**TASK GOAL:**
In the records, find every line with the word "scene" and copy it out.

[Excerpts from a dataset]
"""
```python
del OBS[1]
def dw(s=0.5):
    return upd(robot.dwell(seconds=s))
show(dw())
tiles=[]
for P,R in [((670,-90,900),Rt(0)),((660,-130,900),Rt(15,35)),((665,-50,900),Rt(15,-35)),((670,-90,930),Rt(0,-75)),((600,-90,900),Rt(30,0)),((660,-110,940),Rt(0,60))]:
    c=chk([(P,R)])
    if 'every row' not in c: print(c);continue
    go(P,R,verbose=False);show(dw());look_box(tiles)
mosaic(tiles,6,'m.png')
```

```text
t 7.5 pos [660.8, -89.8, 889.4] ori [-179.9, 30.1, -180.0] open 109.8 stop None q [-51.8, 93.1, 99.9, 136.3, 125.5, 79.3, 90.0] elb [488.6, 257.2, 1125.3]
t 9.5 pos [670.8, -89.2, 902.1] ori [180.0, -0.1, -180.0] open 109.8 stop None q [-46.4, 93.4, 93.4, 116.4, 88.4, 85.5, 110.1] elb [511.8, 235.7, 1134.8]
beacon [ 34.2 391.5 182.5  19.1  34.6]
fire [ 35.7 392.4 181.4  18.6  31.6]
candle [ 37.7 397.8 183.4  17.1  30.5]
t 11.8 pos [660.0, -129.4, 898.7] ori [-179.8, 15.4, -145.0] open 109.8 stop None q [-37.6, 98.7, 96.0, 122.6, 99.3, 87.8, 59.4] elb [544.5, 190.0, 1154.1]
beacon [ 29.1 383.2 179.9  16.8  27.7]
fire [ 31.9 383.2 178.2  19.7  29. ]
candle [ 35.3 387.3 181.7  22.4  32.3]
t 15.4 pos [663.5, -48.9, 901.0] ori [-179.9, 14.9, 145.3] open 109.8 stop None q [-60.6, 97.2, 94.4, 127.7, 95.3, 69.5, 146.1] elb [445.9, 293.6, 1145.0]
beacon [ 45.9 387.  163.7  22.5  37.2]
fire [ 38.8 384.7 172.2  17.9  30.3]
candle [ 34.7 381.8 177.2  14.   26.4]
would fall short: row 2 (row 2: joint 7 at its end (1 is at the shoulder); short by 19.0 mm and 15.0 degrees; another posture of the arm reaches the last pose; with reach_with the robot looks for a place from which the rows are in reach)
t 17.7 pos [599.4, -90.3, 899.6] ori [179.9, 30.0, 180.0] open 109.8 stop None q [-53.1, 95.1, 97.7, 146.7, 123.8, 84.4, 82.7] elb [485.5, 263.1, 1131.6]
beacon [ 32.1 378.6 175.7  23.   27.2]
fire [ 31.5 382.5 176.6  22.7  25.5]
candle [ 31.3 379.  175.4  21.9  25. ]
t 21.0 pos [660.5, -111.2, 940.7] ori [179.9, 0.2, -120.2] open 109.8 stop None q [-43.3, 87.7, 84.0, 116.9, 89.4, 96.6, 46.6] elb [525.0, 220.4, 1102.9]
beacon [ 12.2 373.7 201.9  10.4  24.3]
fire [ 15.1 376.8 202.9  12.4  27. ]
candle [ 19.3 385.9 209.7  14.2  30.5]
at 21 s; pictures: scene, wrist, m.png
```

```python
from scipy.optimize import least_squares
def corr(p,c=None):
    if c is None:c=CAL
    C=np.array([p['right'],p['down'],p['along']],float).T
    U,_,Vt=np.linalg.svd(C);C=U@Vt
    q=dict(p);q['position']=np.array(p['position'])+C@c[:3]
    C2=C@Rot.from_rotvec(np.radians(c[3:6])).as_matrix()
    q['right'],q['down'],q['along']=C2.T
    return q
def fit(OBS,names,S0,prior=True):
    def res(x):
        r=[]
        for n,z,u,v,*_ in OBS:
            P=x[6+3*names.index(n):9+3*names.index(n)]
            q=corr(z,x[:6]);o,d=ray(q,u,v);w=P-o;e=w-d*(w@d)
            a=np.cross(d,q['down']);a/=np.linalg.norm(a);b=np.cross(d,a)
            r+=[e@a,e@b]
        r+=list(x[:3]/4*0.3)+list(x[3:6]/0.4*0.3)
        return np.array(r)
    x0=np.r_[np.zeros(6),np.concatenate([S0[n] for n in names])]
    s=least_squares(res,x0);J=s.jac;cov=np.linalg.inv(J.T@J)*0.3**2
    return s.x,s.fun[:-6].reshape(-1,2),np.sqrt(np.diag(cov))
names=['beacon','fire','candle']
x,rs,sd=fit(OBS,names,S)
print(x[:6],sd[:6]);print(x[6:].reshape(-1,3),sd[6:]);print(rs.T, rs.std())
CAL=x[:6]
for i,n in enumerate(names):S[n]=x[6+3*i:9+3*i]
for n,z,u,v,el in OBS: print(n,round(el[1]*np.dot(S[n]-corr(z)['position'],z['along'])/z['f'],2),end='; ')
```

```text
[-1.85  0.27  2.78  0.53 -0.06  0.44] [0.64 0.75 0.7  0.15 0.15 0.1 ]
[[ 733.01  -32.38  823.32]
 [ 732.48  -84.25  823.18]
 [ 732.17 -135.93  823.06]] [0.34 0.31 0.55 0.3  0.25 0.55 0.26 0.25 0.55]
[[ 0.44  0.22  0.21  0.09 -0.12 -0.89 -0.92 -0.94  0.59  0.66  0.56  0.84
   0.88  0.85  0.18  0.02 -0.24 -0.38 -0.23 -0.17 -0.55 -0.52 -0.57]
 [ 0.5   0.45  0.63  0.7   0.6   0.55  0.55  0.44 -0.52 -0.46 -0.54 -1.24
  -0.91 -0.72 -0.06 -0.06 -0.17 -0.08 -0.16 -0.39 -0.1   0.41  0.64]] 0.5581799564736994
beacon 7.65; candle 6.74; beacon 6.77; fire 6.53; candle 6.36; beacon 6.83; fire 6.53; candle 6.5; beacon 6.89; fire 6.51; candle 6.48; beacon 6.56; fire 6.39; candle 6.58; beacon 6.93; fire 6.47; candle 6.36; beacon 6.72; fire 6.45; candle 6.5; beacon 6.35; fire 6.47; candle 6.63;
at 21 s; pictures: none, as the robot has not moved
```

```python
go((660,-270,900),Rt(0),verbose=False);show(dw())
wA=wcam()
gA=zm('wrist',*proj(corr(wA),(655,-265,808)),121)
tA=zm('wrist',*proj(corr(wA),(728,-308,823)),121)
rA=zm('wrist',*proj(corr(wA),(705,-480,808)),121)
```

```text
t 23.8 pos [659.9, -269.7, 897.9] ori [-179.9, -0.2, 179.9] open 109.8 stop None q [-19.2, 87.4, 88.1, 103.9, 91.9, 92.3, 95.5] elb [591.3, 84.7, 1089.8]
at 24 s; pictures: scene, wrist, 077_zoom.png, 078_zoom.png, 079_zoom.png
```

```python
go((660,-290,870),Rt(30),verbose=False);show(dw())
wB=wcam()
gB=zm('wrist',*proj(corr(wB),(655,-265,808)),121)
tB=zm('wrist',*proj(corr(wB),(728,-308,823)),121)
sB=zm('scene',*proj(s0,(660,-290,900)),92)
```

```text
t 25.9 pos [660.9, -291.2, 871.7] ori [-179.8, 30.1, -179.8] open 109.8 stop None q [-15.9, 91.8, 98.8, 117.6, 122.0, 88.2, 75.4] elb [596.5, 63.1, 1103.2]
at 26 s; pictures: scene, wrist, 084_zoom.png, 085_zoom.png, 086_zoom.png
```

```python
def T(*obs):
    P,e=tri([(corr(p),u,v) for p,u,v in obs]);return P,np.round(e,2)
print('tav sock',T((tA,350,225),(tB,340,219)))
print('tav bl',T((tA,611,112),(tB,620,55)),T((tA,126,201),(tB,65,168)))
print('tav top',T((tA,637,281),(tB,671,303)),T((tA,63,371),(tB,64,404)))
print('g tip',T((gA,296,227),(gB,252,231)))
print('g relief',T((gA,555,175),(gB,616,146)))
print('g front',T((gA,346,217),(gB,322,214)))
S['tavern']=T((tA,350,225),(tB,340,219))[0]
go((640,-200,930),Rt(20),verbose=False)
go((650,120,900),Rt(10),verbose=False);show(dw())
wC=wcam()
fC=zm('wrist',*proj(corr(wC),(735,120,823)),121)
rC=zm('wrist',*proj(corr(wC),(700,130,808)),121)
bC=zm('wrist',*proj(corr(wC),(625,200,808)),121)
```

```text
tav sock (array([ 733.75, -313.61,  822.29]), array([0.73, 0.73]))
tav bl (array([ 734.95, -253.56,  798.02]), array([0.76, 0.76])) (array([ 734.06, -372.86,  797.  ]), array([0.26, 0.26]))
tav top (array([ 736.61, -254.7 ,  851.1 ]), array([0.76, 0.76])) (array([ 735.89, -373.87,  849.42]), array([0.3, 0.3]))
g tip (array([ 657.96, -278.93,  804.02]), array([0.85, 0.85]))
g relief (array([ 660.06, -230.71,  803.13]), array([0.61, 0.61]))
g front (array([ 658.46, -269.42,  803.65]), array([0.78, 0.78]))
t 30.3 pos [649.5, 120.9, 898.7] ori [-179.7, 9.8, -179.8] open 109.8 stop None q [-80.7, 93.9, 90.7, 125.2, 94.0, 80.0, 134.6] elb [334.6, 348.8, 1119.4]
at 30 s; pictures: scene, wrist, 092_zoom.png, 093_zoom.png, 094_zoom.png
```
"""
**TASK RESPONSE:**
at 21 s; pictures: scene, wrist, m.png
at 24 s; pictures: scene, wrist, 077_zoom.png, 078_zoom.png, 079_zoom.png
sB=zm('scene',*proj(s0,(660,-290,900)),92)
at 26 s; pictures: scene, wrist, 084_zoom.png, 085_zoom.png, 086_zoom.png
at 30 s; pictures: scene, wrist, 092_zoom.png, 093_zoom.png, 094_zoom.png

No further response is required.